For the last two years, Rachel Muston, a 32-year-old IT worker for the Canadian government in Ottawa, has been taking steps to reduce her carbon footprint - composting, line-drying clothes, installing an efficient furnace in her three-storey house.

About a year ago, though, she decided to "go big" in her effort to be more environmentally responsible. After mulling the idea over for several weeks, she and her husband, Scott Young, did something many would find unthinkable: they unplugged their fridge. For good. "It's been a while, and we're pretty happy," Muston says. "We're surprised at how easy it's been."

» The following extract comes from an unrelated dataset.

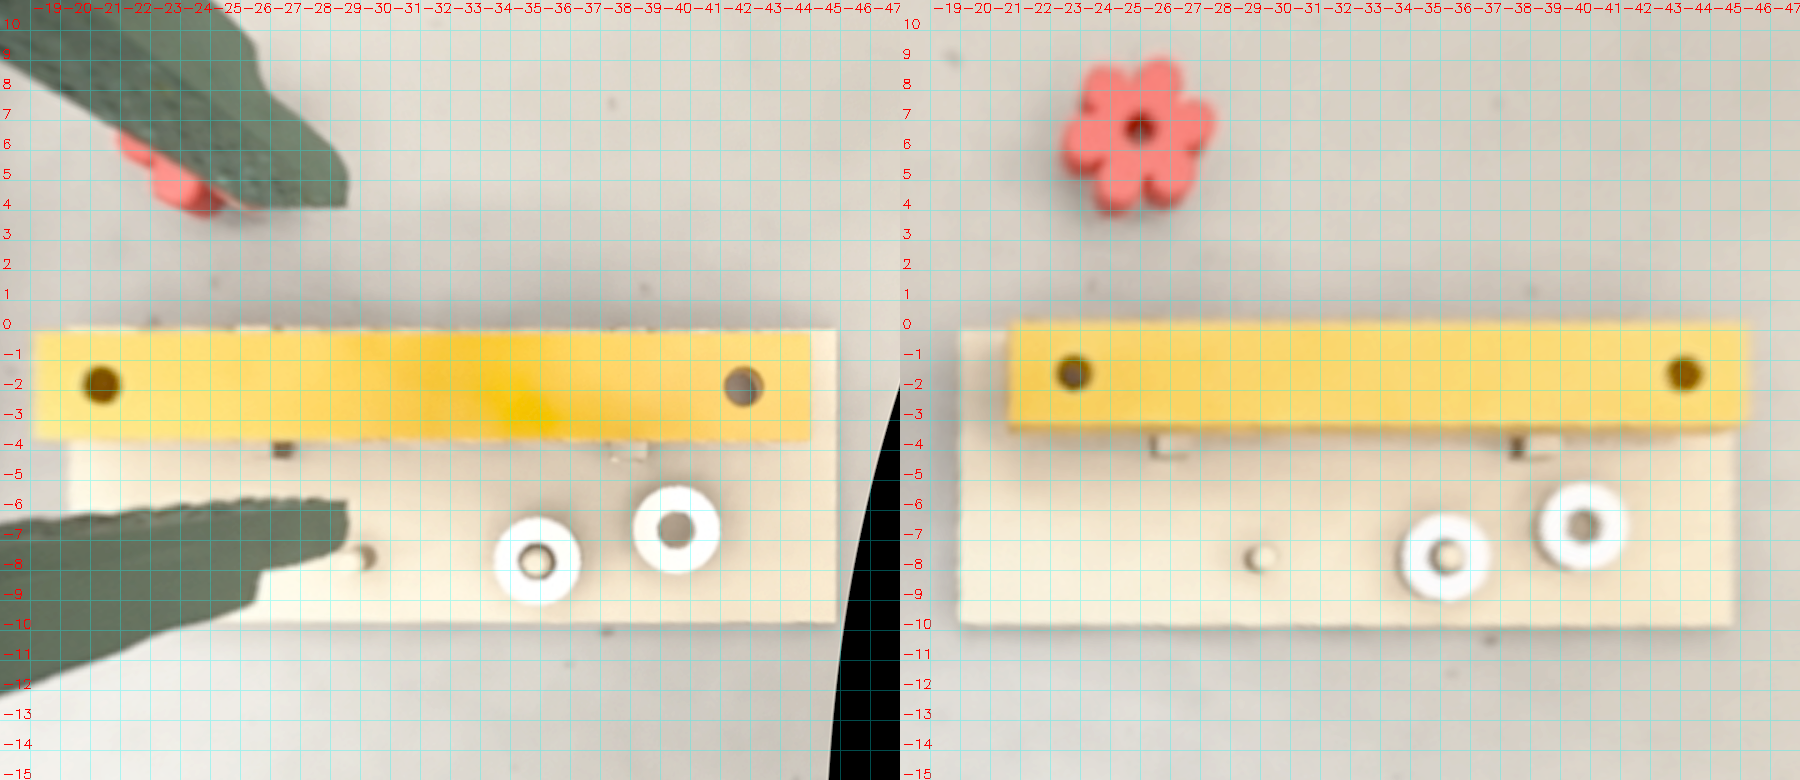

As drastic as the move might seem, a small segment of the green movement has come to regard the refrigerator as an unacceptable drain on energy, and is choosing to live without it. Muston estimates that her own fridge, which was in the house when they bought it five years ago and probably dates back much longer, used 1,300kWh per year, or produced roughly 2,000lbs of CO2 - the same amount from burning 105 gallons of petrol. And even a newer, more efficient model would have used too much energy, she says, "because I'm getting along fine without one".

Muston now uses a small freezer in the basement in tandem with a cool box upstairs; the cool box is kept cold by two-litre soft drink bottles full of frozen water, which are rotated to the freezer when they melt. (The fridge, meanwhile, sits empty in the kitchen.)